8 Dynamic Decision Practices for 21st Century Leadership

All leaders have two paramount tasks: delivering RESULTS TODAY and preparing for SUCCESS TOMORROW.

Accomplishing these tasks is no mean feat for 21st  Century Leadership. We are now living in a warp-speed world of compounding complexity, and rapid, often unpredictable change. It is a world in which laggards lose and poor choices can have dangerous consequences. That is why leaders need to increase the PACE and QUALITY of their decisions.

The PACE of decisions is critical because decision windows close rapidly.
Think about the exponential increase in the number of significant events occurring in a given timeframe—what used to take months and years, now occurs in days and hours. Because of this time compression, the slower you decide how to solve problems or take advantage of opportunities, the lower your probability of success.
The QUALITY of decisions is critical because the decision environment is more complex.
Complexity creates uncertainty, volatility, and organizational stress.

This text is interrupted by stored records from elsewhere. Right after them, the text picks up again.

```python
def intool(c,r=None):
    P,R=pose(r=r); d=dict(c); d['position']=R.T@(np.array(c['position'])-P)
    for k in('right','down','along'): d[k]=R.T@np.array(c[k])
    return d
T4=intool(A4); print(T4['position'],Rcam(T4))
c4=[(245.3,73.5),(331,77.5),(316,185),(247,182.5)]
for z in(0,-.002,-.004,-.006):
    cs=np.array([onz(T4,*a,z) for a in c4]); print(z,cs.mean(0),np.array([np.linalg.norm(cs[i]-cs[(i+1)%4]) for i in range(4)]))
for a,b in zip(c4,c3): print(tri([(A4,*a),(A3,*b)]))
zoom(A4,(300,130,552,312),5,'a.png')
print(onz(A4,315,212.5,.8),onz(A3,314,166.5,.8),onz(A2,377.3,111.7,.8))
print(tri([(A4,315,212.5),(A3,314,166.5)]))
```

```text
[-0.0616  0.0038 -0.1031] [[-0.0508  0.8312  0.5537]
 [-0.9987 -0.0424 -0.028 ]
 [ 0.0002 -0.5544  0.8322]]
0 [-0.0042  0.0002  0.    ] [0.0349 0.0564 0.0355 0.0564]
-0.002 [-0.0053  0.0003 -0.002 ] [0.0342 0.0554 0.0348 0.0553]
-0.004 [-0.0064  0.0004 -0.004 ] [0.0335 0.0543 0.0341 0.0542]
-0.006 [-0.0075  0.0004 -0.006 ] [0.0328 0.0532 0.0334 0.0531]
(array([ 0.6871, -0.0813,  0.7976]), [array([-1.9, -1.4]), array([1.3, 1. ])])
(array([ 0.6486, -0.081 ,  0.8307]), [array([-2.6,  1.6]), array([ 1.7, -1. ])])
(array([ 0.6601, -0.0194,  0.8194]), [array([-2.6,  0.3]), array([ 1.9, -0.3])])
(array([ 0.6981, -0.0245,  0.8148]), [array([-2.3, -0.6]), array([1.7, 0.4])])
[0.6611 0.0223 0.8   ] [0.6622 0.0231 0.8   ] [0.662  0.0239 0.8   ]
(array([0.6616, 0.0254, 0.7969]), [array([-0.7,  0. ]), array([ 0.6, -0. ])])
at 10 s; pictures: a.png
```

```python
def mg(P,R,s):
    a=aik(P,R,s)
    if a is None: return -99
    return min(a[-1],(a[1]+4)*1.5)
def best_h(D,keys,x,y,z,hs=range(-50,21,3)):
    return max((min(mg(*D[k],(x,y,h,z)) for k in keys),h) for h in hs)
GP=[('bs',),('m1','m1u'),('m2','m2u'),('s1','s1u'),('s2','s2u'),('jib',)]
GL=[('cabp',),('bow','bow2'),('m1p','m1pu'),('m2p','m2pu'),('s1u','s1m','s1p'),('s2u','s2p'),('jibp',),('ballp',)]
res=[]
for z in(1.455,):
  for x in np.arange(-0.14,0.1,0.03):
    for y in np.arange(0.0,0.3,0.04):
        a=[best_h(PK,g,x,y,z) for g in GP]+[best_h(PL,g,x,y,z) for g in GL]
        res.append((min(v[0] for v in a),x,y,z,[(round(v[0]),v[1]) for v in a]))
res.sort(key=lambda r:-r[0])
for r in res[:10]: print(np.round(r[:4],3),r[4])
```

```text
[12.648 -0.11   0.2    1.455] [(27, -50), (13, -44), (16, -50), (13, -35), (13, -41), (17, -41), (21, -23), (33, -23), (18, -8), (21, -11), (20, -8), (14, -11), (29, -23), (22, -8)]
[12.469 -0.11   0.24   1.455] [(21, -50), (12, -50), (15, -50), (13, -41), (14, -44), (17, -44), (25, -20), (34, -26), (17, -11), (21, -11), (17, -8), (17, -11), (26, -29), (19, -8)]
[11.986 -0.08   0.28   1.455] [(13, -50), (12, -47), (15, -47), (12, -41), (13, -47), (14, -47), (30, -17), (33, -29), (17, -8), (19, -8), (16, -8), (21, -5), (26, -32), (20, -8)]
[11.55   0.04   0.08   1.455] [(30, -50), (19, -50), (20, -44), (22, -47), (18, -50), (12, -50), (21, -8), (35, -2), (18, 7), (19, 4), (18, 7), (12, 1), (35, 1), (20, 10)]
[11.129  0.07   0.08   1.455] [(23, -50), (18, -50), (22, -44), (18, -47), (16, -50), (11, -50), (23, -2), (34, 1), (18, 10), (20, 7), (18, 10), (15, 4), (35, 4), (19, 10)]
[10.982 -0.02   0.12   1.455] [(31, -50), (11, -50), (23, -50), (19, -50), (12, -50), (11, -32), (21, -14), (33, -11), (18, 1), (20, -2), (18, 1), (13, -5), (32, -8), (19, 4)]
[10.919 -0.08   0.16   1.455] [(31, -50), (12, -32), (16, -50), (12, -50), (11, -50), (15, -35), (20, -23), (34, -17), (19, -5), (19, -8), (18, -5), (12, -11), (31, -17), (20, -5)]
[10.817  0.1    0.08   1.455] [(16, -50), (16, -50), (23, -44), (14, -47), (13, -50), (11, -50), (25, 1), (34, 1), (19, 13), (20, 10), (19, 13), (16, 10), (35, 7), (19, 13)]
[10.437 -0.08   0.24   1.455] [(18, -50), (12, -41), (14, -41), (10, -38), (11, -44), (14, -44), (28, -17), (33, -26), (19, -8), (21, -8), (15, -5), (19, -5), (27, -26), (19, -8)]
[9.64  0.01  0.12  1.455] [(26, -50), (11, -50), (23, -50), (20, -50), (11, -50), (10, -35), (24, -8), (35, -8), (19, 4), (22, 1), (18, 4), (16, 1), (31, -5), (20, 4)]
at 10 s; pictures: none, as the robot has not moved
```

All of this makes Decision Cycles more dynamic and more susceptible to mistakes. That’s why we need to raise the bar on the quality aspect. We should also note that technology, globalization and interwoven financial markets not only reduce the time between events and decisions, they increase the consequences of decisions. In short, there is less room for error.

How can we increase the quality and pace of decision in our organizations?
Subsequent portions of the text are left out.